Published Online: November 13, 2009

Ala. Board Suggests Teachers Pay More for Benefits

Teachers and other education employees could have to pay more for their retirement and health insurance benefits under a financial plan proposed Thursday by the Alabama Board of Education.

The board voted unanimously for what state Superintendent of Education Joe Morton called "a plan of survival" after two years of budget cuts and what looks like more lean funding for the 2010-2011 school year.

The board recommended to the governor that:

• the percentage of the state education budget that goes for K-12 schools be increased by slightly more than 1 percentage point.

• education employees start paying 6 percent of their salary toward retirement rather than 5 percent.

• the state education budget provide no increase for health insurance and retirement benefits for the next school year.

The plan would force the health insurance program to cut benefits or raise the amount that educators pay. Any changes would require the approval of the governor and the Legislature.

Gov. Bob Riley's press secretary, Todd Stacy, said the governor was reviewing the proposals and would comment later.

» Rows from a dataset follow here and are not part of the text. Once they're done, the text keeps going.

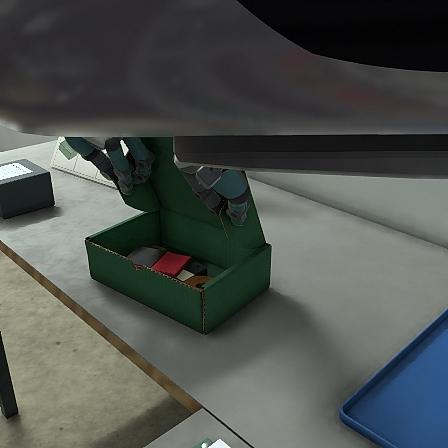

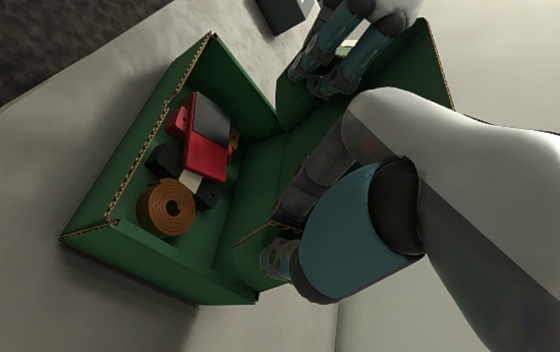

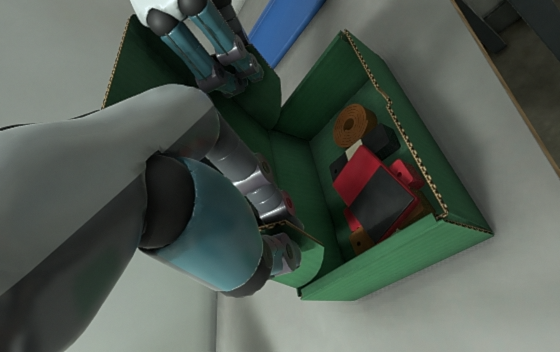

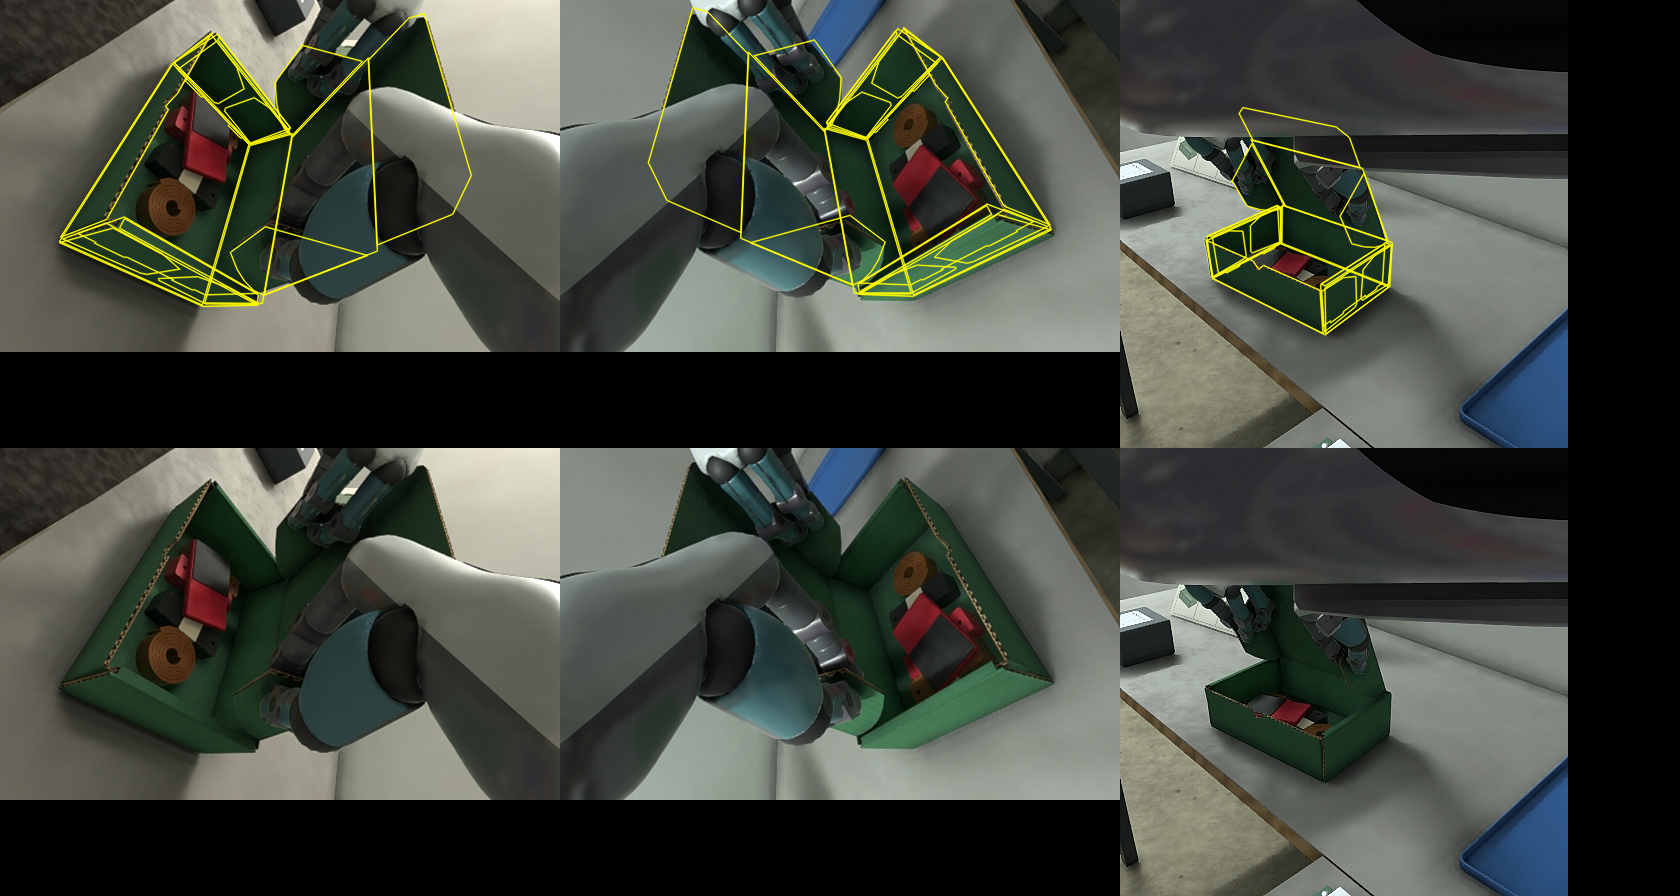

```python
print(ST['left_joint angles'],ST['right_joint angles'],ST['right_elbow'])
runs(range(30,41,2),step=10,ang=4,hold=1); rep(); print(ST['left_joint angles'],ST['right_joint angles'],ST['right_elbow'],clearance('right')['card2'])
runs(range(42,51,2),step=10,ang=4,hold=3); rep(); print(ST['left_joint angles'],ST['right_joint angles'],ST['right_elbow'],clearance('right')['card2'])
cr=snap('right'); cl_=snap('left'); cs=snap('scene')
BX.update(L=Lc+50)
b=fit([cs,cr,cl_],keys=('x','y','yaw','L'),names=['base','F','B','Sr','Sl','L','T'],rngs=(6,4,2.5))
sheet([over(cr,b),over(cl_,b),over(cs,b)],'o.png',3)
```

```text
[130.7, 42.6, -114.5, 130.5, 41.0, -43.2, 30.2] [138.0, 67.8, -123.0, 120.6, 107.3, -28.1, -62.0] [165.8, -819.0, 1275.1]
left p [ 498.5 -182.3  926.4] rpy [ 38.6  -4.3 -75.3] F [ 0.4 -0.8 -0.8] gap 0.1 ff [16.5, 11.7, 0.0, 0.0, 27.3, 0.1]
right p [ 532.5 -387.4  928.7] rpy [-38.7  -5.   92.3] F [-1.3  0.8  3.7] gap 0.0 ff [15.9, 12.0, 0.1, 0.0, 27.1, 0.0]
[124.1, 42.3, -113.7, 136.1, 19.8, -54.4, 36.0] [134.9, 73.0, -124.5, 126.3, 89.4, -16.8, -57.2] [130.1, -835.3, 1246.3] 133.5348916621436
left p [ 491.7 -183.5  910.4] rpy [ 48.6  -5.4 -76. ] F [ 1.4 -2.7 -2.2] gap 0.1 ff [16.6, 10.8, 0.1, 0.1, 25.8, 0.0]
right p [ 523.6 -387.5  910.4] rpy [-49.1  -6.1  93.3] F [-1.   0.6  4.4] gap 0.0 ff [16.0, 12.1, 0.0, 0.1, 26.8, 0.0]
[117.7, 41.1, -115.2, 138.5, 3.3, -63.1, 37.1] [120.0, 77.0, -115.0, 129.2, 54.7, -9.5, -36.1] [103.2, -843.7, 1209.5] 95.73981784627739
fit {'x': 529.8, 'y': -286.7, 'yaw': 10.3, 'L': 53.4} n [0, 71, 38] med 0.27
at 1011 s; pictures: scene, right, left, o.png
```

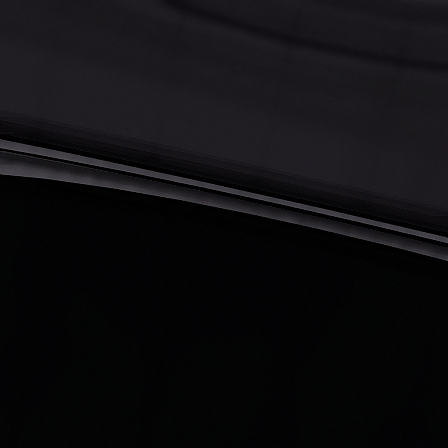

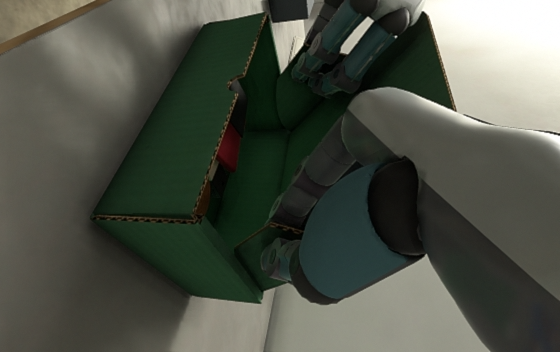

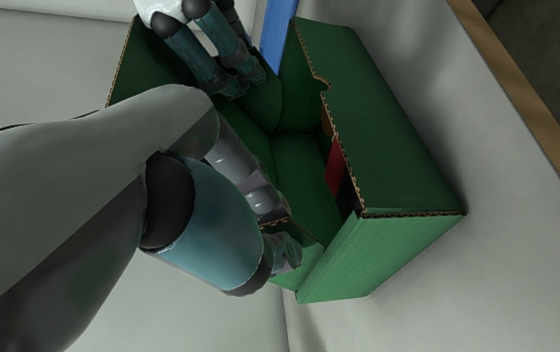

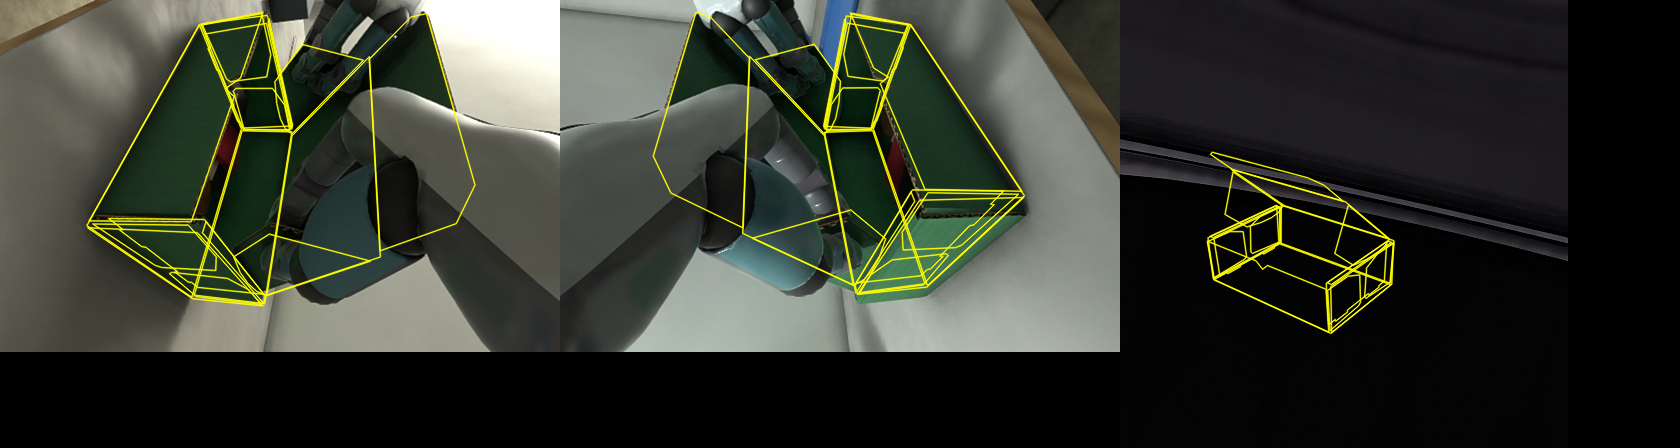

Mary Bruce Ogles, assistant executive secretary at the Alabama Education Association, said requiring educators to pay more for retirement and possibly health insurance would amount to a pay cut for teachers, who didn't receive a cost-of-living raise this year or last year.

Morton said educators have been paying $2 per month for their state's health insurance coverage since 1986, far less than what workers pay in other public and private health insurance plans.

Morton said maintaining benefits at their current level will require an extra $238 million for health insurance in the 2010-2011 school year and $57 million more for retirement.

With the recession shrinking Alabama's tax collections, that kind of money won't be available, he said. Morton said the only way to maintain benefits without charging educators more is to cut classroom programs.

"We are in dire straits," he said.

When the board next meets on Dec. 10 it will discuss whether to ask the Legislature to increase the time necessary for retirement from 25 years to 30 years for education employees hired after July 1, 2010.

Ogles said AEA opposes that change because any savings would be many years in the future.